Уже с предшествующего года приехала в Париж графиня Монтихо с дочерью. Она была вдова испанского гранда237, очень родовитого, но не знаю, по каким обстоятельствам лишившегося своего богатства. Сама была ирландка, не из особенно аристократической фамилии. Говорили про нее, что она умна и что она хочет пройти в парижское высшее общество. Дочь ее, молодая Евгения, была замечательной красоты. Ею уже восторгался герцог Омальский, когда он ездил в Испанию на бракосочетание брата своего герцога Монпансье с испанской инфантой238 и написал с нее портрет верхом в андалузском костюме на фоне скалистых гор. Этот портрет впоследствии красовался в витринах всех магазинов художественных вещей. Она резко отличалась от типа современных ей парижских девиц. Она ездила верхом, вела дружбу с мужчинами и была близка с дамами довольно двусмысленной репутации. Между ними главная ее подруга была маркиза de Contades, дочь фельдмаршала de Castellane, оставившего интересные мемуары239 за долгий период времени, начиная с кампании 12-го года. Она имела вообще огромный успех. Приглашенная с матерью на пребывание в замке Compiègne240, она была центром внимания особенно Императора Наполеона, который сильно влюбился в нее. Не решаясь жениться на ней, так как он не терял еще надежды связать себя родственно с царскими домами, он сделал ей предложение, которое она с негодованием отвергла. Ее друг M-me de Contades, которой она поверила этот эпизод, высказала ей свое неодобрение, прибавив: «Eh, ma chère, il vaut mieux avoir un remords qu’un regret»241. Но события показали, что ей не о чем было сожалеть, так как скоро потом манифестом было объявлено о помолвке ее с Императором. Ей было тогда 26 лет. Решение Наполеона и его прокламация, где он назвал себя «parvenu»242, чтобы сравняться с избранной его сердца, произвели огромную сенсацию. Бракосочетание совершилось в соборе Notre-Dame. Мои родители, конечно, присутствовали при церемонии. Мы же смотрели кортеж из Лувра, куда нам даны были билеты, и видели в окно парадной кареты молодую Императрицу, бледную от волнения и прекрасную в своем белом платье, сидящую рядом со своим супругом в генеральском мундире.

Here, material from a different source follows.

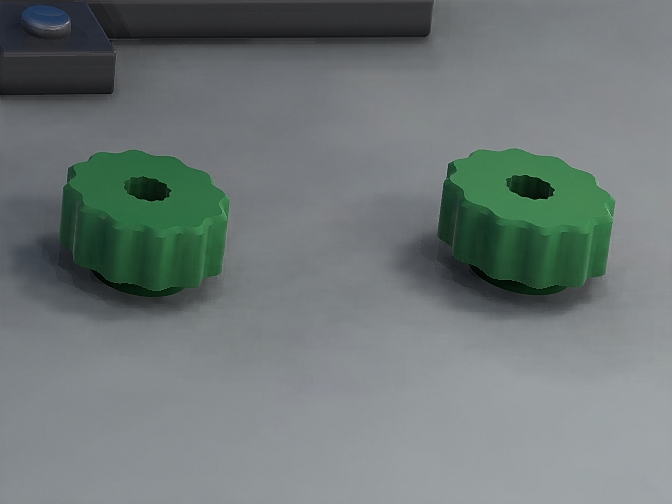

Из впечатлений этой последней зимы, проведенной в Париже, хочу отметить еще мое глубокое восхищение от игры знаменитой Рашель. Меня повезли смотреть ее в трагедии «Marie Stuart» Lebrun (подражание шиллеровской трагедии)243. Как мне выразить мой восторг! Я впивалась в нее глазами, следила за ее движениями и жестами. Передо мной воскресала, как живая, поэтическая Королева Шотландии, ее сцена с Елизаветой, вначале сдержанная и перешедшая в бурный поток негодования, кончившаяся нравственным унижением властной соперницы и словами: «Leicester était là, j’étais reine à ses yeux»244. А вслед за тем месть, заключение, Мария Стюарт вся в черном, палач, эшафот – все это произвело на меня неизгладимое впечатление. В последнем акте я плакала. Я страстно всегда любила драматические представления.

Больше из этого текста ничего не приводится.